İstanbul, Bursa, İzmir, Van, Şanlıurfa, Rize, Trabzon. Türkiye'nin doğusundan batısına on binler Dolmabahçe'ye akın etti. Hep bir ağızdan marşlar ve türküler okundu. Halk, Ulu Önder'e sesini duyurdu.

MANEVİ KIZI GÖKÇEN'E: BENİ İSTİYORLAR

O sesleri duyan Atatürk, camın yanına gelip selamlamak istedi. O sırada yanında manevi kızı Gökçen vardı. Gökçen'e şu sözlerle o anları anlatıyordu: "Duydun mu Gökçen? Beni istiyorlar, onları duyuyorum." Zorda olsa yaverinin desteğiyle cam kenarına kadar gitti. Öğrencilerin bir kısmı Atatürk'ü pencerede görünce bir hayli heyecanlandı. Hatta Atatürk'ü daha da yakından görebilmek için Boğaz'ın serin sularına atlayıp Dolmabahçe Sarayı'na doğru yüzmeye başladılar.
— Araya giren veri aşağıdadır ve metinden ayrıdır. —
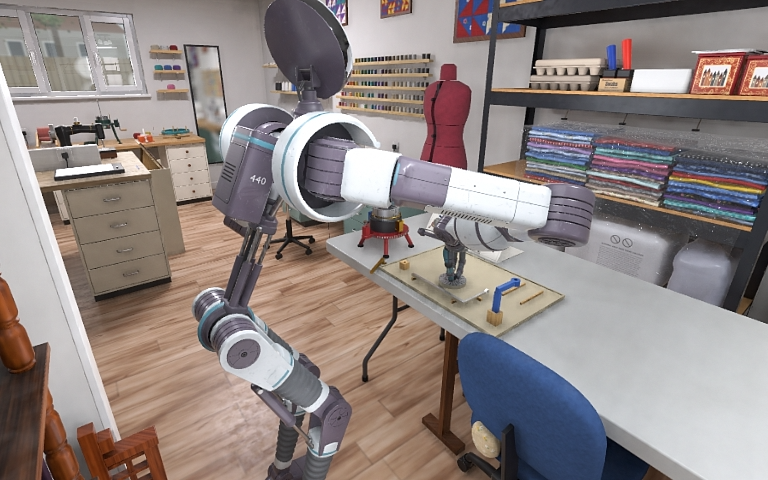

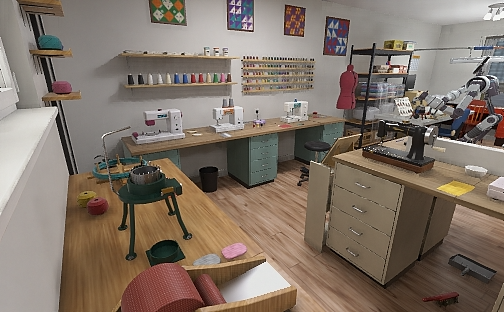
Bu sevgi selinin karşısında duygulanmamak elde değildi. Gözleri yaşlıydı. Dolmabahçe ve çevresinde adım atacak yer kalmamıştı. Önce bakışlarıyla süzdü ardından asker selamıyla Atatürk diye haykıran gençleri selamladı. Bu, onun halkını son selamlayışıydı.
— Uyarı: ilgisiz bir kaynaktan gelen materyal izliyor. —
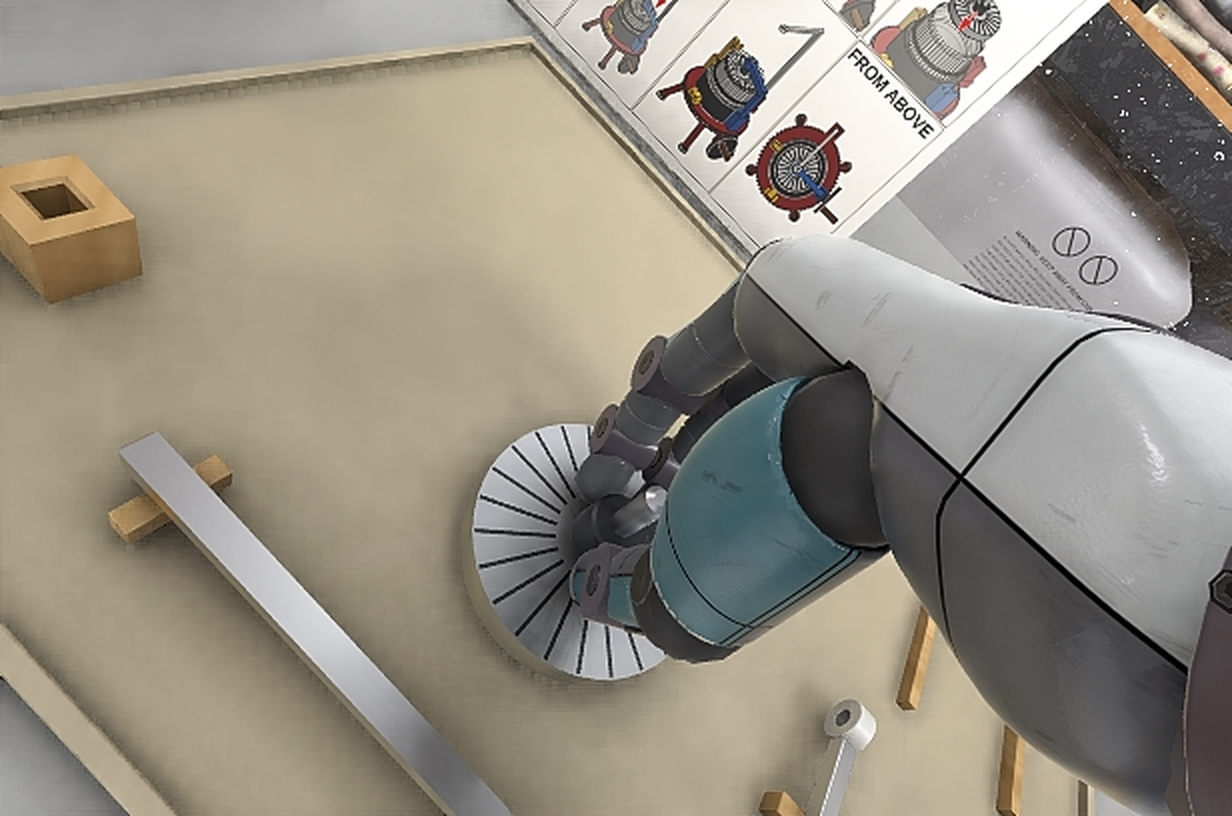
O sırada yanında yol ve silah arkadaşı Salih Bozok da vardı. Salih Bozok onu camın kenarından alarak yatağına tekrar geri getirdi. Atatürk'ün ağzından şu kelimeler döküldü: "Onları gördüğüm için çok mutluyum." Kurucusu olduğu Cumhuriyet'in kutlamalarına sadece 14 bahar katılabildi. 15. yıl dönümünde sokaklarda değildi ama en büyük eserini emanet ettiği gençlerle yine bir aradaydı. Ömrünün büyük bir kısmı savaşlarda cephelerde geçmişti. Ancak o gün gençlerin arasına gidememesi kadar canını hiçbir şey acıtmamıştı.

SON NEFES VE UNUTULMAZ SELAM

Hastalığı günden güne ilerledi. 29 Ekim 1938'den sonra yataktan çıkamaz hale geldi. 8 Kasım'da da bir daha uyanamayacağı ikinci ağır komaya girdi. 10 Kasım sabahı ise saat 9'u 5 geçe ebediyete intikal etti. 1938 yılında verilen o selam hala yüreklerde. Atatürk gençliği her 29 Ekim'de Dolmabahçe Sarayı'na akın ediyor. Atasının son Cumhuriyet Bayramı'nda verdiği son selamı, Cumhuriyeti sonsuza kadar korumak üzere alıyor.